I guess I still think that while that could provide some guidance around access and use, the bigger problem to my mind is the continuing disregard –or complete lack of understanding?–about how integrated the production of knowledge (let’s call it a book for now) really is, and how much different types of labor is involved. More close attention to and transparency about this all around might help those who press for immediate access to better understand why that is problematic. But it also can help folks who see the issues around immediate access to better articular their position. I’m not saying anything new and plenty of people have been trying to do this. But to my mind it’s really crucial.
The local history musuem for whom I work republished all of it’s out of print works (5), published after 1987, on the Internet Archive. We did so as a service to our local community and educators in our community. Neither we nor the authors took an economic loss by making out-of-print books, which remain under copyright, freely available. I suppose a press in India may sell one-off’s of them on Amazon, so be it.

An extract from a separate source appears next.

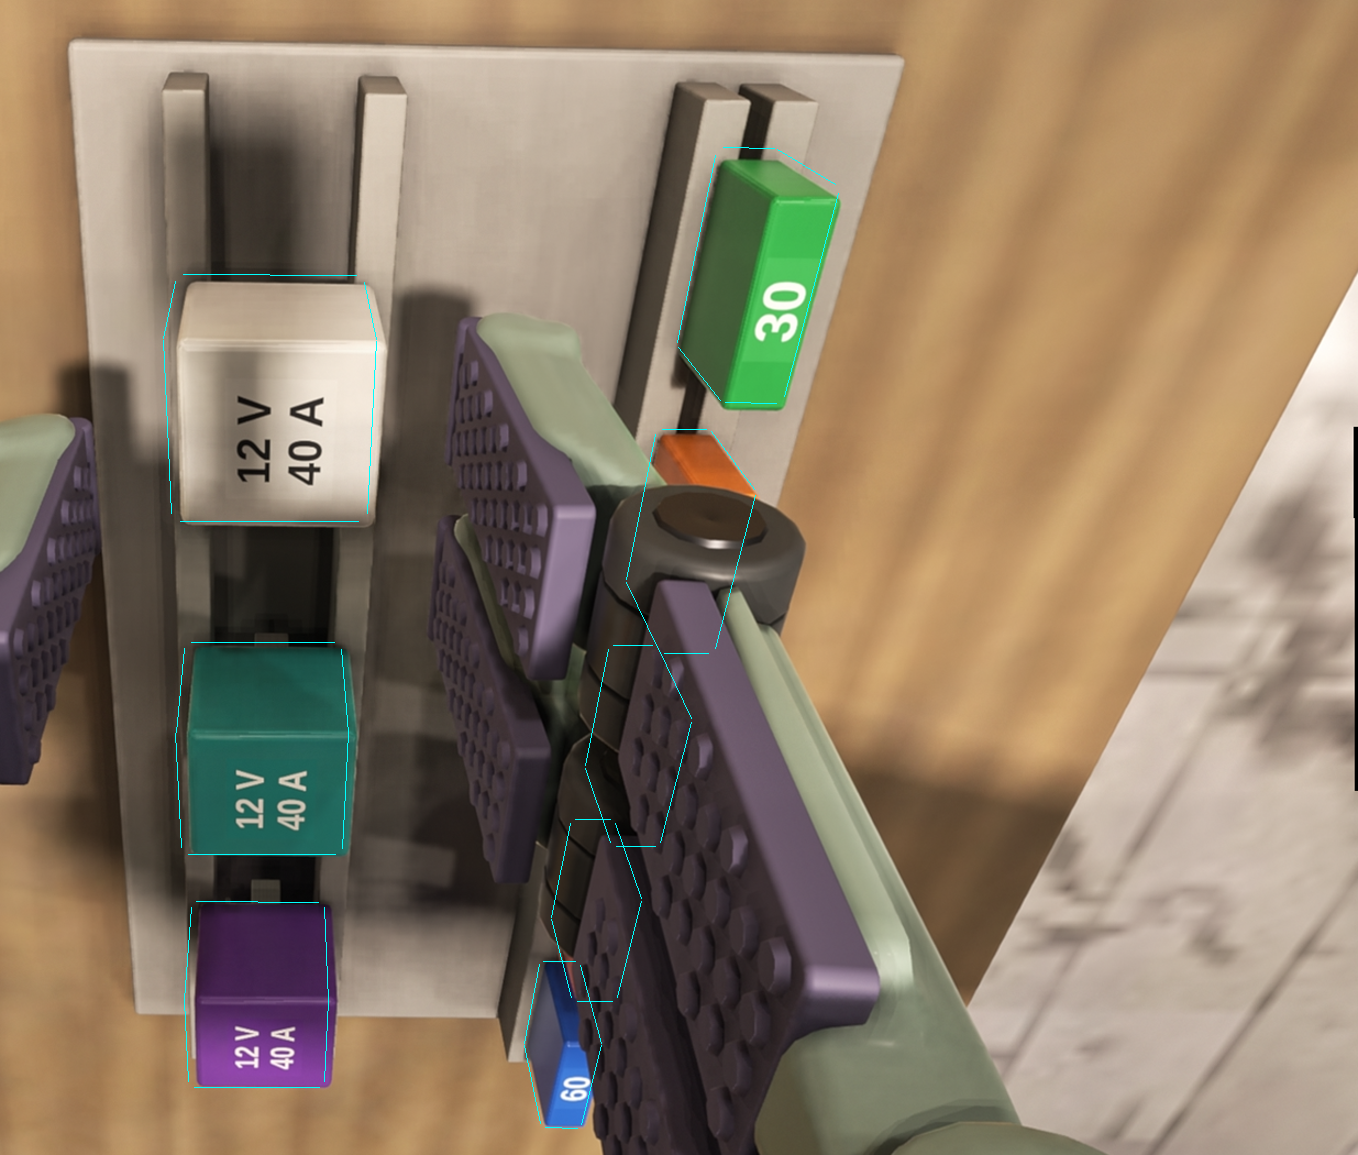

I’m glad your museum and authors had the ability to make that decision for themselves. Unfortunately here, the decisions were taken out of the hands of a vast number of authors and copyright holders, particularly those that are going to see an economic loss from the actions of the Internet Archive.
Along with making out-of-copyright works easily available, the kind scenario you describe is IA’s real strength. There’s so much of that kind of work to be done. It’s a valuable service, and it’s ongoing. Yet, somehow, IA has found the resources to engage in an illegal sideline activity–as if they didn’t already have enough to do.

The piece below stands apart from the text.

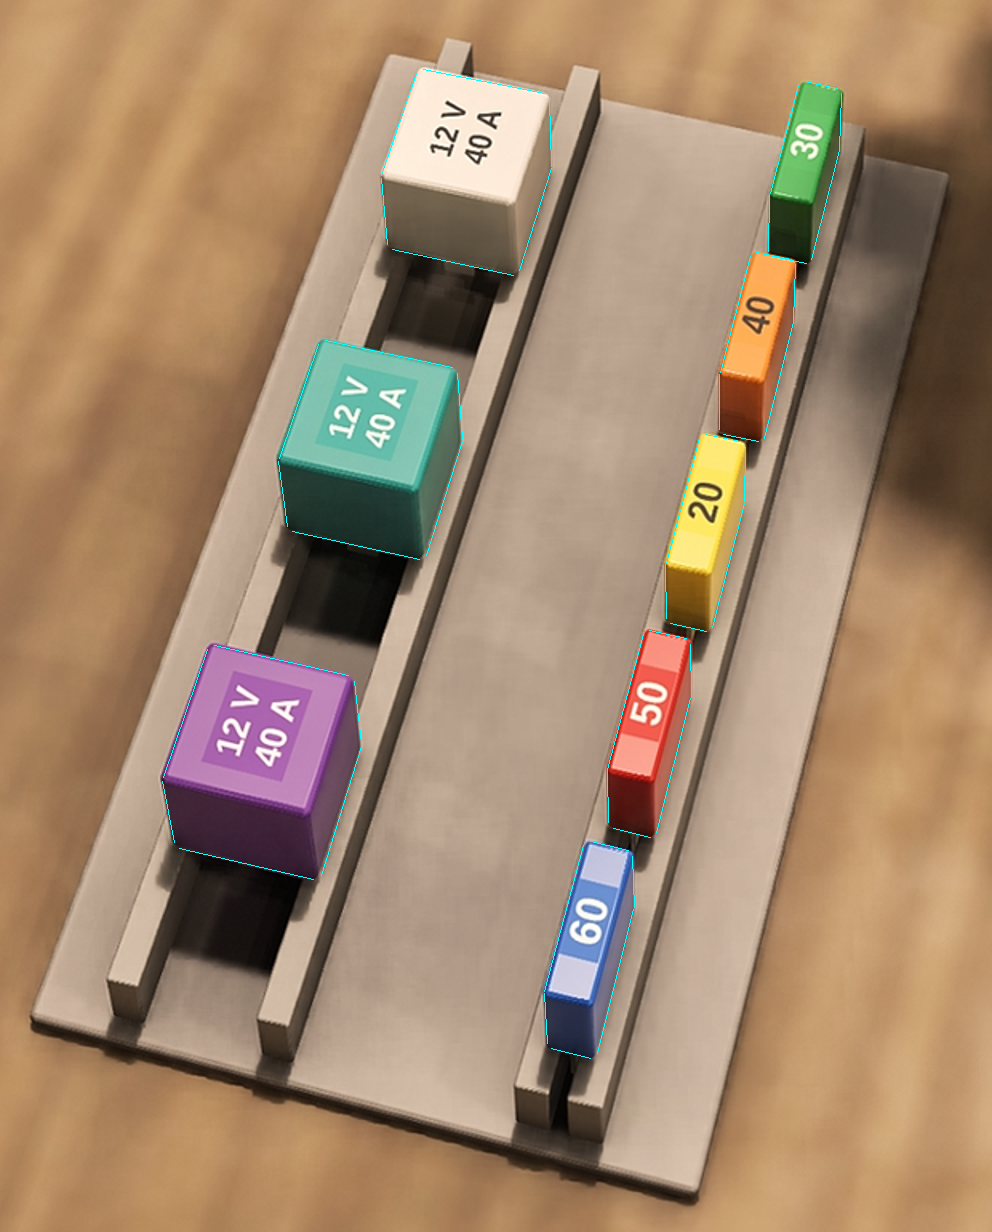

Mr Esposito is correct but the default should be opt-in, NOT opt-out, which requires action by the copyright holder to protect the work where protection (non-infringement), should be the norm. It also presumes that authors/publishers KNOW that the work is being used (or stolen), as if they had nothing else to do but monitor the internet 24/7. We don’t tell shoplifters or muggers they can victimize us so long as we don’t make a formal declaration that they can’t! The law says that the default status is to NOT commit the crime, not freedom to commit it and then seek a remedy after the fact.
And a publisher should not undermine an author’s rights by permitting this kind of “unfair” use.
As we know, in modern works copyrights are clearly identified on the verso of the title page, so no mystery there. When an editor needs permission to use an existing photograph, he searches for the rights holder. This is not very different.
The late Harlan Ellison spent much effort to prevent the theft of his work. He won a few cases and would probably win this one. He used to warn copyright infringers: Put your hand in my pocket to steal my money and what you’ll pull out will be a bloody stump.
Your headline is misleading. The Internet Archive did not choose readers (over authors, I assume is what you meant.) It chose to line its pockets with fees from subscribers who don’t want to pay authors the small royalties they make on their books, some of which took years to write.
It’s because of IA and other online pirates that many authors have seen their income cut to nothing. IA is practicing intellectual property piracy, plain and simple.